Charlie thought he'd spotted a rule and made up some more examples.

$\frac{1}{2} = \frac{1}{10} + \frac{1}{20}$

$\frac{1}{3} = \frac{1}{4} + \frac{1}{12}$

$\frac{1}{3} = \frac{1}{7} + \frac{1}{21}$

$\frac{1}{4} = \frac{1}{5} + \frac{1}{20}$

Can you describe Charlie's rule?



The denominator of the last fraction is the product of the denominators of the first two fractions.



Are all his examples correct?

What do you notice about the sums that are correct?

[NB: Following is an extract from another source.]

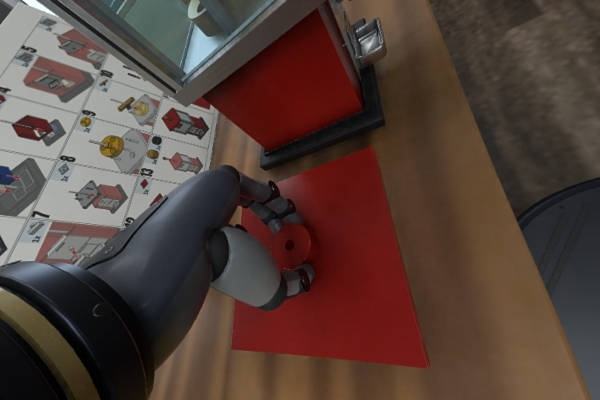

Find some other correct examples..

How would you explain to Charlie how to generate lots of correct examples?

 

Alison started playing around with $\frac{1}{6}$ and was surprised to find that there wasn't just one way of doing this.



She found:

$\frac{1}{6} = \frac{1}{7} + \frac{1}{42}$

$\frac{1}{6} = \frac{1}{8} + \frac{1}{24}$

$\frac{1}{6} = \frac{1}{9} + \frac{1}{18}$

$\frac{1}{6} = \frac{1}{10} + \frac{1}{15}$

$\frac{1}{6} = \frac{1}{12} + \frac{1}{12}$ (BUT she realised this one didn't count because they were not different.)

 

Charlie tried to do the same with $\frac{1}{8}$. Can you finish Charlie's calculations to see which ones work?



$\frac{1}{8} = \frac{1}{9} + ?$

$\frac{1}{8} = \frac{1}{10} + ?$

$\frac{1}{8} = \frac{1}{11} + ?$

..........

Can all unit fractions be made in more than one way like this?

Choose different unit fractions of your own to test out your theories.